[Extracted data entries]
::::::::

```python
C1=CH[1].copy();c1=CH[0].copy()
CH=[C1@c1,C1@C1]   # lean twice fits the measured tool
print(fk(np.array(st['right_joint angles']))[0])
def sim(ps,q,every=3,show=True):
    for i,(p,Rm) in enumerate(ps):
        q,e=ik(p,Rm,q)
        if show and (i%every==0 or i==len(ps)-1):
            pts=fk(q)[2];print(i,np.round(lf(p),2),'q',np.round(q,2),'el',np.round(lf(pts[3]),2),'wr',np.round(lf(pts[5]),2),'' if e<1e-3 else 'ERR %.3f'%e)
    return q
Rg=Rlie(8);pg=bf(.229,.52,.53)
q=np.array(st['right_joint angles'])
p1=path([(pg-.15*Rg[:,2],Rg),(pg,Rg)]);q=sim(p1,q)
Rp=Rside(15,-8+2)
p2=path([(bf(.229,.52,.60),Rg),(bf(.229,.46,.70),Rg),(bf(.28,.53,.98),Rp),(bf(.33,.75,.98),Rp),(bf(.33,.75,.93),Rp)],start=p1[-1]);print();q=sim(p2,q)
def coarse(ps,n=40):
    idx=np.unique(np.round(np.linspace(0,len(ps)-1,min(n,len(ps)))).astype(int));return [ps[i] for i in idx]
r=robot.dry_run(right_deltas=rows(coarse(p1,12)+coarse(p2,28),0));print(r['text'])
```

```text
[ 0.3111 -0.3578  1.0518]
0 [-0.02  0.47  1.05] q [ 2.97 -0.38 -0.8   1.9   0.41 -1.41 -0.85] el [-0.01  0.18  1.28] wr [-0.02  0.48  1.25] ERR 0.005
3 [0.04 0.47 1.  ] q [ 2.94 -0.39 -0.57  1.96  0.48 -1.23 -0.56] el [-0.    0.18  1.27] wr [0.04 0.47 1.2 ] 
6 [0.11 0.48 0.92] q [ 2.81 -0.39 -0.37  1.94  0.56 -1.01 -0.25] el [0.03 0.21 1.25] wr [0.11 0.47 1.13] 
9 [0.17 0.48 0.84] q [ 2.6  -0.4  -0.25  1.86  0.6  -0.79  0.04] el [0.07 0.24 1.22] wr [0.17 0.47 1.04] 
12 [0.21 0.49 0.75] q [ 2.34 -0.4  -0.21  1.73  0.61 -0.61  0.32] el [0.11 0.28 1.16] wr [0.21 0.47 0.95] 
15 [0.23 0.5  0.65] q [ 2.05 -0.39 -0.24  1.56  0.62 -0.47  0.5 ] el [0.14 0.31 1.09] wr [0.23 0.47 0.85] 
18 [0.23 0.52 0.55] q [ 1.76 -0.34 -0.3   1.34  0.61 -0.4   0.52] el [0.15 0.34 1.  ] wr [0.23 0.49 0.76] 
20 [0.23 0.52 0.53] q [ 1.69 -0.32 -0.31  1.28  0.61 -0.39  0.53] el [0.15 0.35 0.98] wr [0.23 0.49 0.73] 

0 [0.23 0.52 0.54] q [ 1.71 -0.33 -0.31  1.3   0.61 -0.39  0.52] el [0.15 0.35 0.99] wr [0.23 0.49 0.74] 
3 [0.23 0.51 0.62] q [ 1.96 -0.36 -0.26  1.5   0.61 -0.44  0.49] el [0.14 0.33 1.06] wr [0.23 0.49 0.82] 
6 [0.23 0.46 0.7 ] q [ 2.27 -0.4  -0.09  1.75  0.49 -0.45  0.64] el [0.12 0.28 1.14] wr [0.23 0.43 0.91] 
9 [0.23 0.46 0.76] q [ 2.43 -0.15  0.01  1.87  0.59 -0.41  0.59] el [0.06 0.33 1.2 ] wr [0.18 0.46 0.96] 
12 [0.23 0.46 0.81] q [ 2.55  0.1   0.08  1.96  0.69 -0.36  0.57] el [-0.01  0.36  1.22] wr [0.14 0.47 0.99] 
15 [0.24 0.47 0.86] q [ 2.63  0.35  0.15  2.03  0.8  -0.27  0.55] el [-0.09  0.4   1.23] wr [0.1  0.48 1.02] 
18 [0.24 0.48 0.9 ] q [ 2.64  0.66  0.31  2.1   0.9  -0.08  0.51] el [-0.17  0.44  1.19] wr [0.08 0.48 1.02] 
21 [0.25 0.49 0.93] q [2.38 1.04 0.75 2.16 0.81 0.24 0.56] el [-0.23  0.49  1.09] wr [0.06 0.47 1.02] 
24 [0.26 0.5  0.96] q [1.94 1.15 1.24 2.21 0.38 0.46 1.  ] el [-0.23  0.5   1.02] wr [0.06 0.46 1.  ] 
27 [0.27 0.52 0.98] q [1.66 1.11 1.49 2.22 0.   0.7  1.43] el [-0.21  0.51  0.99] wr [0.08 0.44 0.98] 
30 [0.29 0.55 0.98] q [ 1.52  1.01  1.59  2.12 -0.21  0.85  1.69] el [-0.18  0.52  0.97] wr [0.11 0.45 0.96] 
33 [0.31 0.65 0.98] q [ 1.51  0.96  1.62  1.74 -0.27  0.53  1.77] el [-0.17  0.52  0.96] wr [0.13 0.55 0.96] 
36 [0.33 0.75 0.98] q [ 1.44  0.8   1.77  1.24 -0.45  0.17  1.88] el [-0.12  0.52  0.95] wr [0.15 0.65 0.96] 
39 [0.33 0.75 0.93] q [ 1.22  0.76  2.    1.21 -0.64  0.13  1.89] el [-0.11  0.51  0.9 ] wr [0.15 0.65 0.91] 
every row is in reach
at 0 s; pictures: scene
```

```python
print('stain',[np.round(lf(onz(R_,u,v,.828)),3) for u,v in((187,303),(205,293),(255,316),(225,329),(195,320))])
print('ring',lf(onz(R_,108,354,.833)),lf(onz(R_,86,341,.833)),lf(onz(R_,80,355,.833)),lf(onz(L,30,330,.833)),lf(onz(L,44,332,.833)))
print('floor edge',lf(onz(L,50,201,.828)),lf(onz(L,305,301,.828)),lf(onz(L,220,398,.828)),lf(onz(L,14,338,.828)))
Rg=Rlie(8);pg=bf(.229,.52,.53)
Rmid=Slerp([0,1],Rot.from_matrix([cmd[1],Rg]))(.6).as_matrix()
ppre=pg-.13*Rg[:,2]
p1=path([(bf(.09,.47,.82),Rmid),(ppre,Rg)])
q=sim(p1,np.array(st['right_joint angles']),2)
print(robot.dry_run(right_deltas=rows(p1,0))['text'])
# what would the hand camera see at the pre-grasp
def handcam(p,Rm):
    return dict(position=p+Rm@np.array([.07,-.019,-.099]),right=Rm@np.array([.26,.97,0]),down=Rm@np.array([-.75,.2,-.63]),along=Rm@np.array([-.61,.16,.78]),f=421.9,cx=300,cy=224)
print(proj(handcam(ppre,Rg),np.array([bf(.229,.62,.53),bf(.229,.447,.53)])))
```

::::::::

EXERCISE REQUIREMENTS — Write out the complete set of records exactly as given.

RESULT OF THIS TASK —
```python
C1=CH[1].copy();c1=CH[0].copy()
CH=[C1@c1,C1@C1]   # lean twice fits the measured tool
print(fk(np.array(st['right_joint angles']))[0])
def sim(ps,q,every=3,show=True):
    for i,(p,Rm) in enumerate(ps):
        q,e=ik(p,Rm,q)
        if show and (i%every==0 or i==len(ps)-1):
            pts=fk(q)[2];print(i,np.round(lf(p),2),'q',np.round(q,2),'el',np.round(lf(pts[3]),2),'wr',np.round(lf(pts[5]),2),'' if e<1e-3 else 'ERR %.3f'%e)
    return q
Rg=Rlie(8);pg=bf(.229,.52,.53)
q=np.array(st['right_joint angles'])
p1=path([(pg-.15*Rg[:,2],Rg),(pg,Rg)]);q=sim(p1,q)
Rp=Rside(15,-8+2)
p2=path([(bf(.229,.52,.60),Rg),(bf(.229,.46,.70),Rg),(bf(.28,.53,.98),Rp),(bf(.33,.75,.98),Rp),(bf(.33,.75,.93),Rp)],start=p1[-1]);print();q=sim(p2,q)
def coarse(ps,n=40):
    idx=np.unique(np.round(np.linspace(0,len(ps)-1,min(n,len(ps)))).astype(int));return [ps[i] for i in idx]
r=robot.dry_run(right_deltas=rows(coarse(p1,12)+coarse(p2,28),0));print(r['text'])
```

```text
[ 0.3111 -0.3578  1.0518]
0 [-0.02  0.47  1.05] q [ 2.97 -0.38 -0.8   1.9   0.41 -1.41 -0.85] el [-0.01  0.18  1.28] wr [-0.02  0.48  1.25] ERR 0.005
3 [0.04 0.47 1.  ] q [ 2.94 -0.39 -0.57  1.96  0.48 -1.23 -0.56] el [-0.    0.18  1.27] wr [0.04 0.47 1.2 ] 
6 [0.11 0.48 0.92] q [ 2.81 -0.39 -0.37  1.94  0.56 -1.01 -0.25] el [0.03 0.21 1.25] wr [0.11 0.47 1.13] 
9 [0.17 0.48 0.84] q [ 2.6  -0.4  -0.25  1.86  0.6  -0.79  0.04] el [0.07 0.24 1.22] wr [0.17 0.47 1.04] 
12 [0.21 0.49 0.75] q [ 2.34 -0.4  -0.21  1.73  0.61 -0.61  0.32] el [0.11 0.28 1.16] wr [0.21 0.47 0.95] 
15 [0.23 0.5  0.65] q [ 2.05 -0.39 -0.24  1.56  0.62 -0.47  0.5 ] el [0.14 0.31 1.09] wr [0.23 0.47 0.85] 
18 [0.23 0.52 0.55] q [ 1.76 -0.34 -0.3   1.34  0.61 -0.4   0.52] el [0.15 0.34 1.  ] wr [0.23 0.49 0.76] 
20 [0.23 0.52 0.53] q [ 1.69 -0.32 -0.31  1.28  0.61 -0.39  0.53] el [0.15 0.35 0.98] wr [0.23 0.49 0.73] 

0 [0.23 0.52 0.54] q [ 1.71 -0.33 -0.31  1.3   0.61 -0.39  0.52] el [0.15 0.35 0.99] wr [0.23 0.49 0.74] 
3 [0.23 0.51 0.62] q [ 1.96 -0.36 -0.26  1.5   0.61 -0.44  0.49] el [0.14 0.33 1.06] wr [0.23 0.49 0.82] 
6 [0.23 0.46 0.7 ] q [ 2.27 -0.4  -0.09  1.75  0.49 -0.45  0.64] el [0.12 0.28 1.14] wr [0.23 0.43 0.91] 
9 [0.23 0.46 0.76] q [ 2.43 -0.15  0.01  1.87  0.59 -0.41  0.59] el [0.06 0.33 1.2 ] wr [0.18 0.46 0.96] 
12 [0.23 0.46 0.81] q [ 2.55  0.1   0.08  1.96  0.69 -0.36  0.57] el [-0.01  0.36  1.22] wr [0.14 0.47 0.99] 
15 [0.24 0.47 0.86] q [ 2.63  0.35  0.15  2.03  0.8  -0.27  0.55] el [-0.09  0.4   1.23] wr [0.1  0.48 1.02] 
18 [0.24 0.48 0.9 ] q [ 2.64  0.66  0.31  2.1   0.9  -0.08  0.51] el [-0.17  0.44  1.19] wr [0.08 0.48 1.02] 
21 [0.25 0.49 0.93] q [2.38 1.04 0.75 2.16 0.81 0.24 0.56] el [-0.23  0.49  1.09] wr [0.06 0.47 1.02] 
24 [0.26 0.5  0.96] q [1.94 1.15 1.24 2.21 0.38 0.46 1.  ] el [-0.23  0.5   1.02] wr [0.06 0.46 1.  ] 
27 [0.27 0.52 0.98] q [1.66 1.11 1.49 2.22 0.   0.7  1.43] el [-0.21  0.51  0.99] wr [0.08 0.44 0.98] 
30 [0.29 0.55 0.98] q [ 1.52  1.01  1.59  2.12 -0.21  0.85  1.69] el [-0.18  0.52  0.97] wr [0.11 0.45 0.96] 
33 [0.31 0.65 0.98] q [ 1.51  0.96  1.62  1.74 -0.27  0.53  1.77] el [-0.17  0.52  0.96] wr [0.13 0.55 0.96] 
36 [0.33 0.75 0.98] q [ 1.44  0.8   1.77  1.24 -0.45  0.17  1.88] el [-0.12  0.52  0.95] wr [0.15 0.65 0.96] 
39 [0.33 0.75 0.93] q [ 1.22  0.76  2.    1.21 -0.64  0.13  1.89] el [-0.11  0.51  0.9 ] wr [0.15 0.65 0.91] 
every row is in reach
at 0 s; pictures: scene
```

```python
print('stain',[np.round(lf(onz(R_,u,v,.828)),3) for u,v in((187,303),(205,293),(255,316),(225,329),(195,320))])
print('ring',lf(onz(R_,108,354,.833)),lf(onz(R_,86,341,.833)),lf(onz(R_,80,355,.833)),lf(onz(L,30,330,.833)),lf(onz(L,44,332,.833)))
print('floor edge',lf(onz(L,50,201,.828)),lf(onz(L,305,301,.828)),lf(onz(L,220,398,.828)),lf(onz(L,14,338,.828)))
Rg=Rlie(8);pg=bf(.229,.52,.53)
Rmid=Slerp([0,1],Rot.from_matrix([cmd[1],Rg]))(.6).as_matrix()
ppre=pg-.13*Rg[:,2]
p1=path([(bf(.09,.47,.82),Rmid),(ppre,Rg)])
q=sim(p1,np.array(st['right_joint angles']),2)
print(robot.dry_run(right_deltas=rows(p1,0))['text'])
# what would the hand camera see at the pre-grasp
def handcam(p,Rm):
    return dict(position=p+Rm@np.array([.07,-.019,-.099]),right=Rm@np.array([.26,.97,0]),down=Rm@np.array([-.75,.2,-.63]),along=Rm@np.array([-.61,.16,.78]),f=421.9,cx=300,cy=224)
print(proj(handcam(ppre,Rg),np.array([bf(.229,.62,.53),bf(.229,.447,.53)])))
```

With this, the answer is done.